Data is everywhere and it’s touching every industry. Integrating big data in manufacturing represents an opportunity to increase revenue streams.
Data is everywhere, and it’s touching every industry. However, integrating big data in manufacturing may have the biggest impact yet. Not only does data have the potential to serve as an avenue for organizations to improve profits and productivity, but, when it’s properly leveraged, it also opens the door for many manufacturers to provide value-added services — the type of services that may actually serve as new revenue streams.

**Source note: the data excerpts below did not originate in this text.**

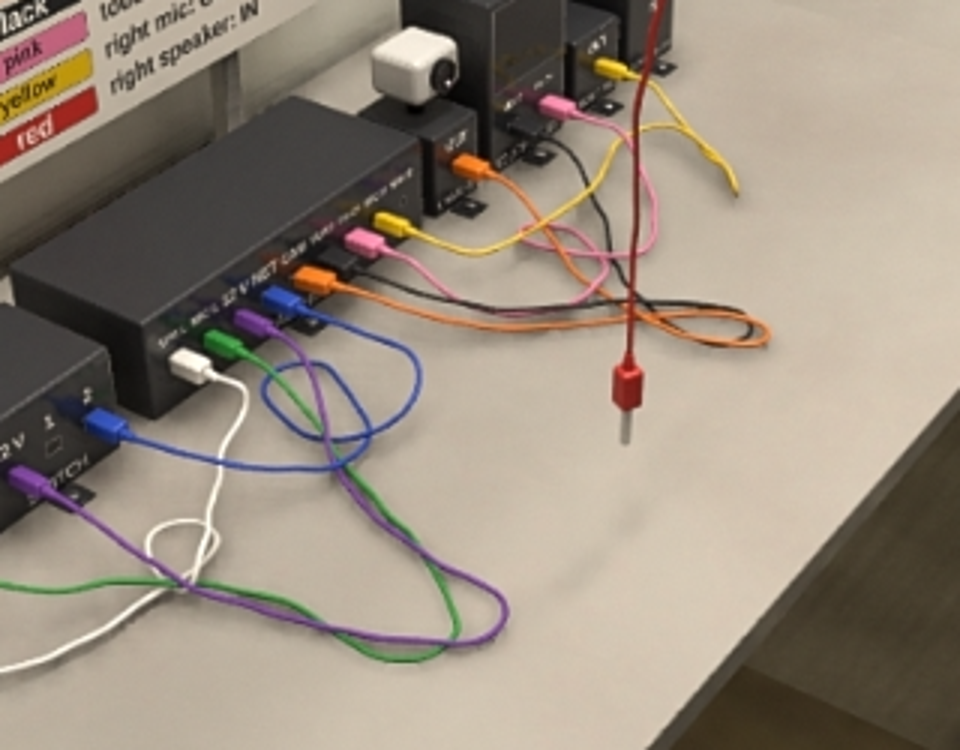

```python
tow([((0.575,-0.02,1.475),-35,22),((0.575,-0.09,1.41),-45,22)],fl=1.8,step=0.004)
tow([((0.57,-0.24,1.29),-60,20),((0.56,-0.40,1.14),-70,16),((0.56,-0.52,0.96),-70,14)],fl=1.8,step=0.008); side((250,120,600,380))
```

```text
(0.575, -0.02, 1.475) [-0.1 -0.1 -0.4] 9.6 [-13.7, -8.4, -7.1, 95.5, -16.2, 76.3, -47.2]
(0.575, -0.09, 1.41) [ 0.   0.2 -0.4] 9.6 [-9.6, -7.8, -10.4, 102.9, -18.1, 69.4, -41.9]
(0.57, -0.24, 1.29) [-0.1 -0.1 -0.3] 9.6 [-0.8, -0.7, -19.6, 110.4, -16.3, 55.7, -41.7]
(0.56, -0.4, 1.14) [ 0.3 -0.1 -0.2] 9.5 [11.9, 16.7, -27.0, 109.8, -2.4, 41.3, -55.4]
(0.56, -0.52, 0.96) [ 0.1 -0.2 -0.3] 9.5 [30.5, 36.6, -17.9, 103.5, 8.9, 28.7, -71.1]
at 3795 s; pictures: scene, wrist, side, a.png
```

Data is also coming from a growing number of sources. For instance, almost every machine has the ability to provide manufacturers with data, while mobile devices, social media and sensors provide data. In fact, data is growing faster than ever before and by the year 2020, about 1.7 megabytes of new information will be created every second for every human being on the planet. The key to success is being able to put all the data into context so that the organization can garner, and ultimately apply, the insights.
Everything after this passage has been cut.